Modern white-collar practices require attorneys who are fluent in computer forensics and electronic investigative techniques. Whether a matter involves complex internal investigations, money laundering, fraud, or computer hacking, knowing how to find and leverage digital evidence to build a case is essential. This often requires understanding how to collect and analyze digital breadcrumbs from Internet service providers (ISPs) and telecoms across the world, as well as pulling forensic artifacts from imaged computer media. Our attorneys have the skills and experience necessary to investigate and litigate a wide range of computer crimes and other matters where digital evidence will be decisive.       

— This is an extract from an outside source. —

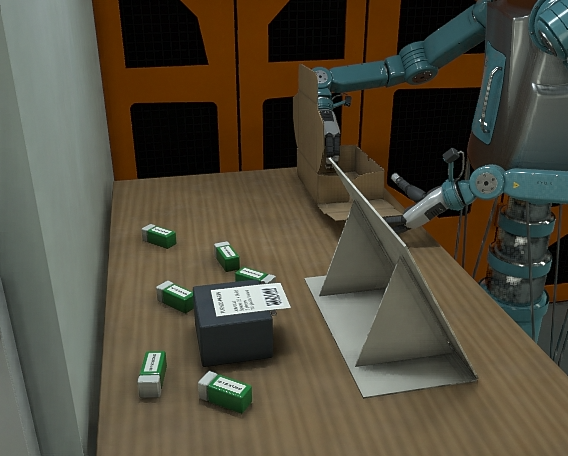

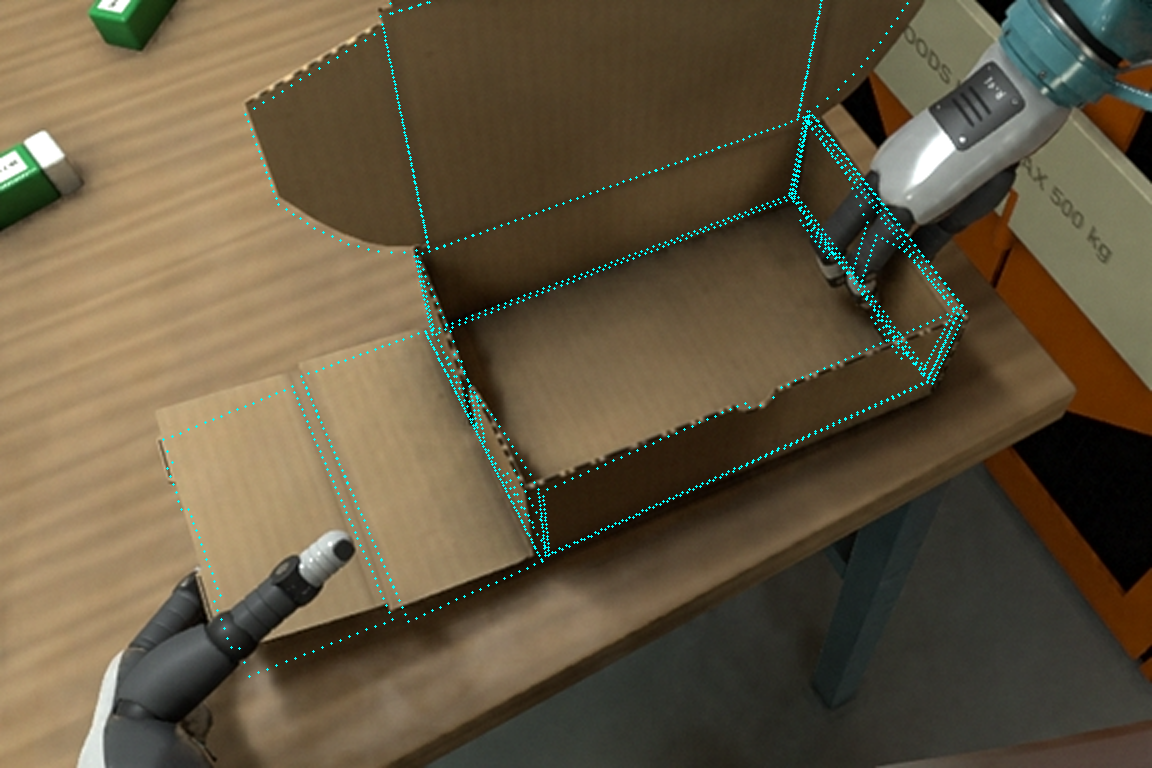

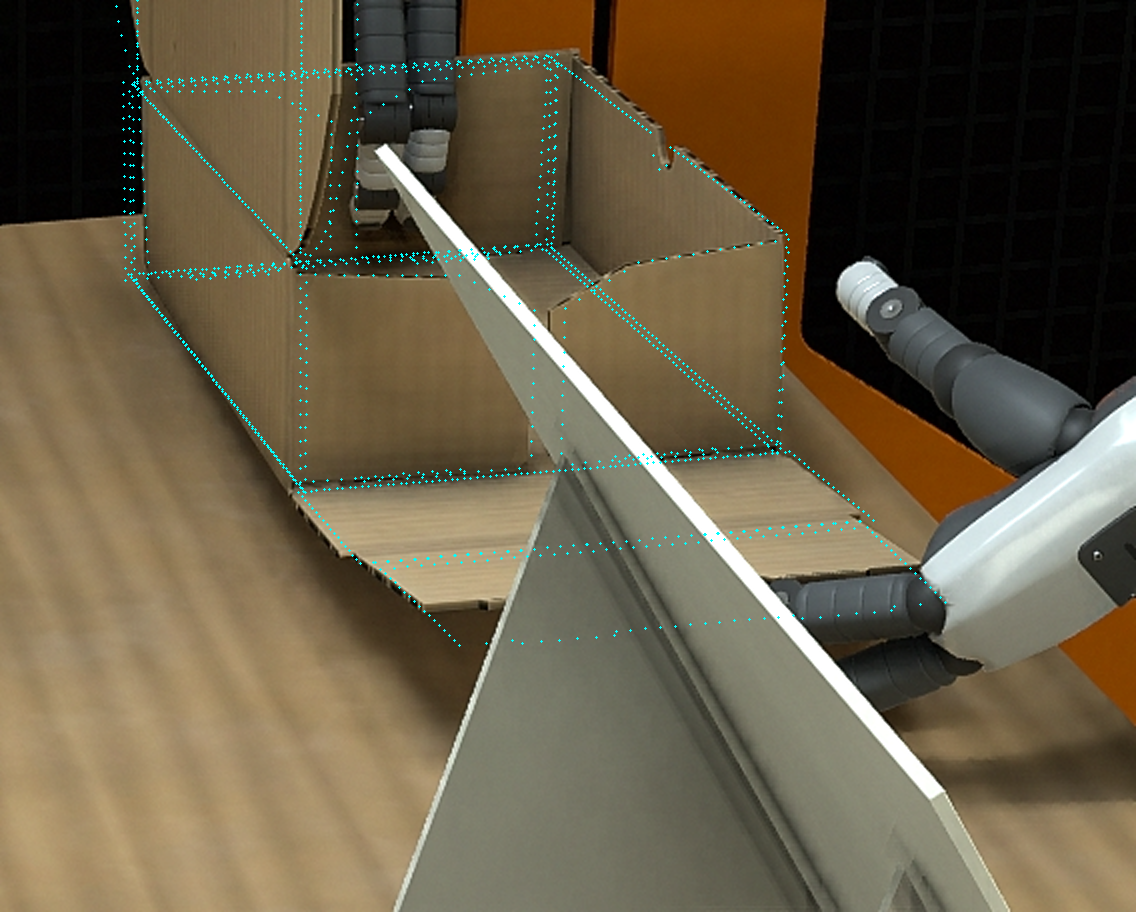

Both as federal prosecutors and in private practice, our attorneys have investigated everything from sophisticated international hackers to brazen thefts by competitors and disgruntled employees. We routinely guide investigations that are based on digital evidence, and we have examined numerous computer forensic experts at trial. We understand how to collect and use evidence when targets use encryption and anonymizing software to hide their online activities.      

Our attorneys have:

  • Investigated criminal computer hacking matters involving Google, AOL, U.S. Department of Defense contractors, and others.
  • Advised on hundreds of search warrants, subpoenas, and 2703(d) Orders for computer media and electronic evidence held by ISPs. When necessary, we can litigate the scope and validity of these tools in court.
  • Presented evidence in jury trials related to the dark web, browsing history, search terms, files recovered from unallocated space after deletion, malware, virtual private networks (VPNs), and many more digital artifacts.
  • Used location information collected from mobile devices to connect individuals to criminal activity.
  • Used data from ISPs and social networking sites to prove state of mind in money laundering, insider trading, and fraud cases.
  • Advised clients on the application of the Computer Fraud and Abuse Act to commercial activities such as using scraping tools on social networking sites.
  • Advised on sophisticated computer investigative techniques, including stingrays, honeypots, beacons, and other defensive and “hack back” measures.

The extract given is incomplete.